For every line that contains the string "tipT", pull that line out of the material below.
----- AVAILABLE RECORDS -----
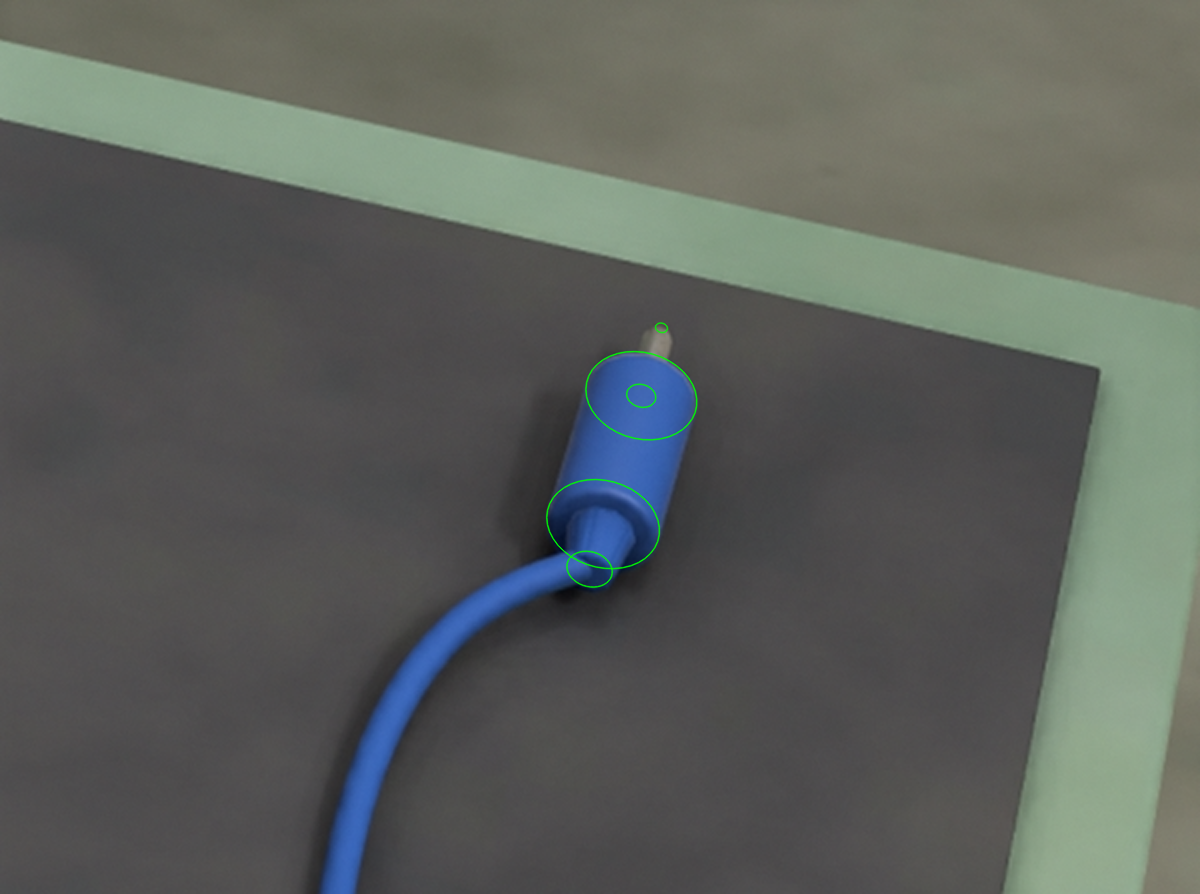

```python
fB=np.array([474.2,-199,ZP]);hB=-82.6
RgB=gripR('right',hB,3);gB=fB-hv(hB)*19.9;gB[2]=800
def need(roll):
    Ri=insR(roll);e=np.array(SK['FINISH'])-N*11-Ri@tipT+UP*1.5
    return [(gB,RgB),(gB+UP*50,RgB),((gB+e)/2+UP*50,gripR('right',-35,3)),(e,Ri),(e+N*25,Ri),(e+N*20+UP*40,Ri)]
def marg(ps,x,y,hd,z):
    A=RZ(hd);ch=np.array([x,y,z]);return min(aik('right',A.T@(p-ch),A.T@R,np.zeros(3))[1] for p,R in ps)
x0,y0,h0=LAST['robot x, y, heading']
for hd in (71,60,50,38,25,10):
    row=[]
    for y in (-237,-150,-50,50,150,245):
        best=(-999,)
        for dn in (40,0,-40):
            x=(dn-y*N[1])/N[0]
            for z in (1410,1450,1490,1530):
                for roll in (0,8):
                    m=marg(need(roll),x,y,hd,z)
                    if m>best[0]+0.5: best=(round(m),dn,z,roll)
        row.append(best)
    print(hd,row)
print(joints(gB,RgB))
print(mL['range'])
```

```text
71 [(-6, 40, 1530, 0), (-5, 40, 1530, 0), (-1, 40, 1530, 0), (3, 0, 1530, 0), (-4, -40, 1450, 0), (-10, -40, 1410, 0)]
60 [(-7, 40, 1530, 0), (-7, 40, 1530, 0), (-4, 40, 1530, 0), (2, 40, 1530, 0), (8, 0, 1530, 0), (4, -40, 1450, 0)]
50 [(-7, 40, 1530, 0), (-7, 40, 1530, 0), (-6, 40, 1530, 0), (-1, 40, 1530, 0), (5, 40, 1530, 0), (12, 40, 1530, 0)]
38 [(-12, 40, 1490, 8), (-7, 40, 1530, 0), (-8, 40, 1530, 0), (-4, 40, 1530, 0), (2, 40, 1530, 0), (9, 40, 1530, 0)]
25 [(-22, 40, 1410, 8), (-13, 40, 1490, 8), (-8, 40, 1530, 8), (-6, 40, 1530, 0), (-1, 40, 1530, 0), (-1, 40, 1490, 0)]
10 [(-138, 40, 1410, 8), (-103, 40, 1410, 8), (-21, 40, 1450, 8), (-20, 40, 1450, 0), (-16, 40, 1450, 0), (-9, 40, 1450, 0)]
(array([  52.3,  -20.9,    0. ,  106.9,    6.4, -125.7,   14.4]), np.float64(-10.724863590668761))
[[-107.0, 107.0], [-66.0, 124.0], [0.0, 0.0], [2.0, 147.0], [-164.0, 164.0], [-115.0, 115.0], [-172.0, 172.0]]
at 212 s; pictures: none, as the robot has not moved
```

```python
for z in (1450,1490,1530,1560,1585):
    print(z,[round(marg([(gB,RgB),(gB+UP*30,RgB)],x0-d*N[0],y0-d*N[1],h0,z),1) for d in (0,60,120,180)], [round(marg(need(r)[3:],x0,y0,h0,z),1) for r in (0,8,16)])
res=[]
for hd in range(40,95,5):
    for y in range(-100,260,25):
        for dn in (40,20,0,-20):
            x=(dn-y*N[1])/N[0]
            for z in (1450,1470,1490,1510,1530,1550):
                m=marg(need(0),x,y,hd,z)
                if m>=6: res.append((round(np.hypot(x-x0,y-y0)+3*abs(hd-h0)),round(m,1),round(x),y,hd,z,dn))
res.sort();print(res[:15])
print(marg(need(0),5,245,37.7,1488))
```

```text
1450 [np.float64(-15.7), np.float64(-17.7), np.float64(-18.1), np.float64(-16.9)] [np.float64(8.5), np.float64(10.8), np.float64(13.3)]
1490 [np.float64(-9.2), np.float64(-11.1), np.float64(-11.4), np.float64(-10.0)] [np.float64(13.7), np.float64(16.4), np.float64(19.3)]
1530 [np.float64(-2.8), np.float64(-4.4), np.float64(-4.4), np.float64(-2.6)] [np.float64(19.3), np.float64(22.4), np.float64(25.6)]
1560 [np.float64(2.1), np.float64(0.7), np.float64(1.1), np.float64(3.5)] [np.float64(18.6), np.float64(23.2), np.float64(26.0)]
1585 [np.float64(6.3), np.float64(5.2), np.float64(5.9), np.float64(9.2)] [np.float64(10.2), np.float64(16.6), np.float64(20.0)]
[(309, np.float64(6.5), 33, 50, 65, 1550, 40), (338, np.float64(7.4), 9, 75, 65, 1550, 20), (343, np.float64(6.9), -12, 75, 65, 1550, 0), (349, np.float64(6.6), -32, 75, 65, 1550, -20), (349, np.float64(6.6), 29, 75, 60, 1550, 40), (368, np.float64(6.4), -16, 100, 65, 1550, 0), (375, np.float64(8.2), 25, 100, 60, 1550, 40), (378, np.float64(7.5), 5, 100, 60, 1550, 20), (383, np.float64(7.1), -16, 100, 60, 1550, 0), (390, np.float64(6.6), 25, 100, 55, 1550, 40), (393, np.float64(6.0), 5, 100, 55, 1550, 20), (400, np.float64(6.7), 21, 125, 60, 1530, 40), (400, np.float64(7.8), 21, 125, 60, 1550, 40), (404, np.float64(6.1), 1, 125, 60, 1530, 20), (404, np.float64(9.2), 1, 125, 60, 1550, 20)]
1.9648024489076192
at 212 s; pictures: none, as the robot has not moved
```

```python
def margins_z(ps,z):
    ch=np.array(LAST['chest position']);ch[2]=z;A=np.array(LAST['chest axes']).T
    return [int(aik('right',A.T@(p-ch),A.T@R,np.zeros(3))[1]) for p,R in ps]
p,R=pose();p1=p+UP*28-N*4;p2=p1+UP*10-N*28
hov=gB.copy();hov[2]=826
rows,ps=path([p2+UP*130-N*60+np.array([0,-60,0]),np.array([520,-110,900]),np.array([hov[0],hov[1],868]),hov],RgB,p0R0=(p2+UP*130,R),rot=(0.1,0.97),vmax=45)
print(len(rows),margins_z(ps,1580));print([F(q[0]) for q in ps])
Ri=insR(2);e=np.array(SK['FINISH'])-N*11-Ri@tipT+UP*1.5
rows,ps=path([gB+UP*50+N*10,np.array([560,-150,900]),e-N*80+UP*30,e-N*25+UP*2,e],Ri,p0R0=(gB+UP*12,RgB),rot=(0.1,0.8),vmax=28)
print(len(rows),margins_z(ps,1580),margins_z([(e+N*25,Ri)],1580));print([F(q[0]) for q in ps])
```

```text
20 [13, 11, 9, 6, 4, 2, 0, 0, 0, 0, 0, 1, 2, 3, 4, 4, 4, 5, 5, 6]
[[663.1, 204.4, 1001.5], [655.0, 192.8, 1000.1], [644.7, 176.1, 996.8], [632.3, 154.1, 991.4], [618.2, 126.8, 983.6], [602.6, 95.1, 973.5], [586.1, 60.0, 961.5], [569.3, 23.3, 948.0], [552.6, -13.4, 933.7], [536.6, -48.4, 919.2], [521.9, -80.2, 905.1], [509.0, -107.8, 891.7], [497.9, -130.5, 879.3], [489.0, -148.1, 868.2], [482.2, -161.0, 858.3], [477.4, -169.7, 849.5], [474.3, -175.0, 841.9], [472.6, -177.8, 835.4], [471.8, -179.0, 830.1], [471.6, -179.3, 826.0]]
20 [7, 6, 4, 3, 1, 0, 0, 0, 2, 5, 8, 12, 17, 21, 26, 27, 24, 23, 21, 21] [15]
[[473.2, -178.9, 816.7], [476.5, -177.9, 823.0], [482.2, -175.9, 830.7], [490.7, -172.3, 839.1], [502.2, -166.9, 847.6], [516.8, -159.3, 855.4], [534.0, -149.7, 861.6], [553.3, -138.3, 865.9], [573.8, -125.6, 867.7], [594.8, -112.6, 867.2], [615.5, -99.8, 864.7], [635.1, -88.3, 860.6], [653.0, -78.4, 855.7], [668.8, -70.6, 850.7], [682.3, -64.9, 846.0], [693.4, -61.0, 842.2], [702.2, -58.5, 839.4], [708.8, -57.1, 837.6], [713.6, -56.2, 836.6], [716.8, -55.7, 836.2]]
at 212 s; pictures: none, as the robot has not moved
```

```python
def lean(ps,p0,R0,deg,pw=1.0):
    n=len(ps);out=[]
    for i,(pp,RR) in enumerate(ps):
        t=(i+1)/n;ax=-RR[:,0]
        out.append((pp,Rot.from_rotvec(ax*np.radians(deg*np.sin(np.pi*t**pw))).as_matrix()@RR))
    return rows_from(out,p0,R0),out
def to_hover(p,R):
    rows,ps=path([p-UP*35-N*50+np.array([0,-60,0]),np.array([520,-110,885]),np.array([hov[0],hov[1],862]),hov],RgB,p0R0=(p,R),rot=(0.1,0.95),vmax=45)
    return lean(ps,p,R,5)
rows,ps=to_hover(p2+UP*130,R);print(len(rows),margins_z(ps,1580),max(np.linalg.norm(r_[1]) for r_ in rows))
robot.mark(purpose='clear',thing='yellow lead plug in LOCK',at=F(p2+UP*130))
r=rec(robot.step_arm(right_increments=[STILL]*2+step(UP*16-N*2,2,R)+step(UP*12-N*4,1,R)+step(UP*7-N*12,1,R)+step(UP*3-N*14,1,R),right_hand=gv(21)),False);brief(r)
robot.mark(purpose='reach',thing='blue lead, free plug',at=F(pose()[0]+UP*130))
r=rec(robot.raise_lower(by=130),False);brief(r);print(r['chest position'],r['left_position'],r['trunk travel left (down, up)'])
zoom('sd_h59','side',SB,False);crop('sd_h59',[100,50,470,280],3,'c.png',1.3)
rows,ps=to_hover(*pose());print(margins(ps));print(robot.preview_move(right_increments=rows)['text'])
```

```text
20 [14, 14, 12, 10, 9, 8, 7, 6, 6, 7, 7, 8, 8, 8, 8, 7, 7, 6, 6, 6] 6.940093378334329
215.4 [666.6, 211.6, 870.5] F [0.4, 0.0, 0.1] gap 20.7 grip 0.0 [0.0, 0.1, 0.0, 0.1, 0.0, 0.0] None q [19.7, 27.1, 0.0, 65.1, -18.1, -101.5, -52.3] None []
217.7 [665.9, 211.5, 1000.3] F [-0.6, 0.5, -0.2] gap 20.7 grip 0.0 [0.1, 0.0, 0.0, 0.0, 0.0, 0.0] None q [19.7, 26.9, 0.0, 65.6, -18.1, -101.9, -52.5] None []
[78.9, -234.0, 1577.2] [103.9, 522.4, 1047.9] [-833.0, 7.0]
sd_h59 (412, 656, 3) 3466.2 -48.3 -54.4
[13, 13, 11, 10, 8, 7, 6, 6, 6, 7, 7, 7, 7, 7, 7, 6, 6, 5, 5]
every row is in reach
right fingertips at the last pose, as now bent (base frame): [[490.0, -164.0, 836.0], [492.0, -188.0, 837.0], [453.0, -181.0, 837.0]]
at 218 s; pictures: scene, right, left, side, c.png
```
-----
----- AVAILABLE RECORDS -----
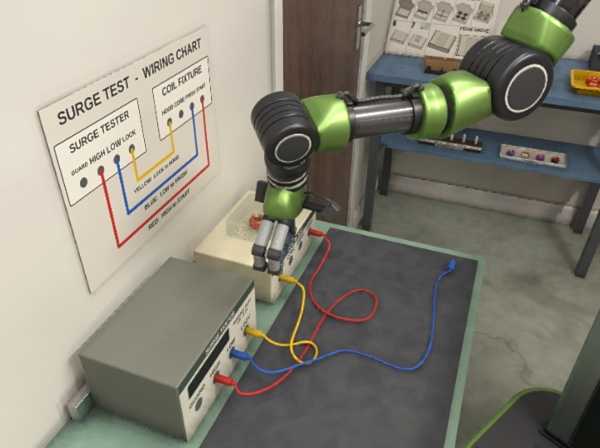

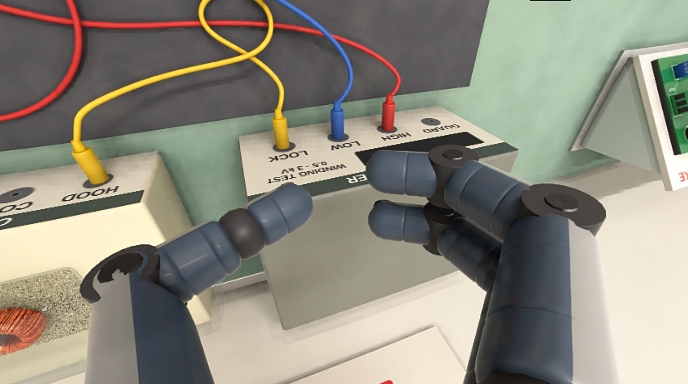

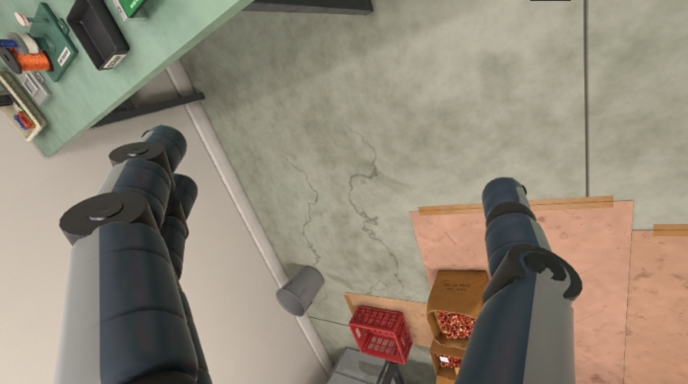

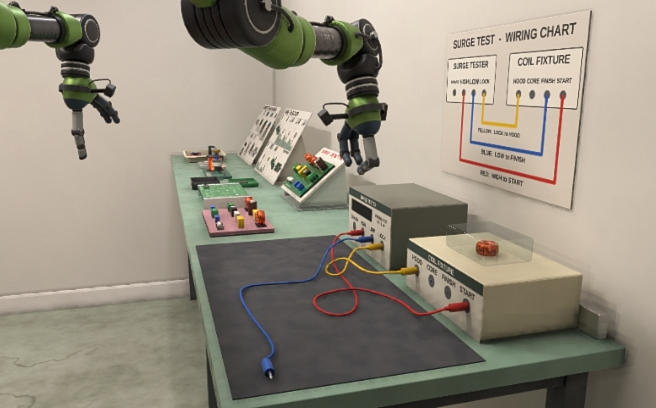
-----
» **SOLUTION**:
    Ri=insR(roll);e=np.array(SK['FINISH'])-N*11-Ri@tipT+UP*1.5
Ri=insR(2);e=np.array(SK['FINISH'])-N*11-Ri@tipT+UP*1.5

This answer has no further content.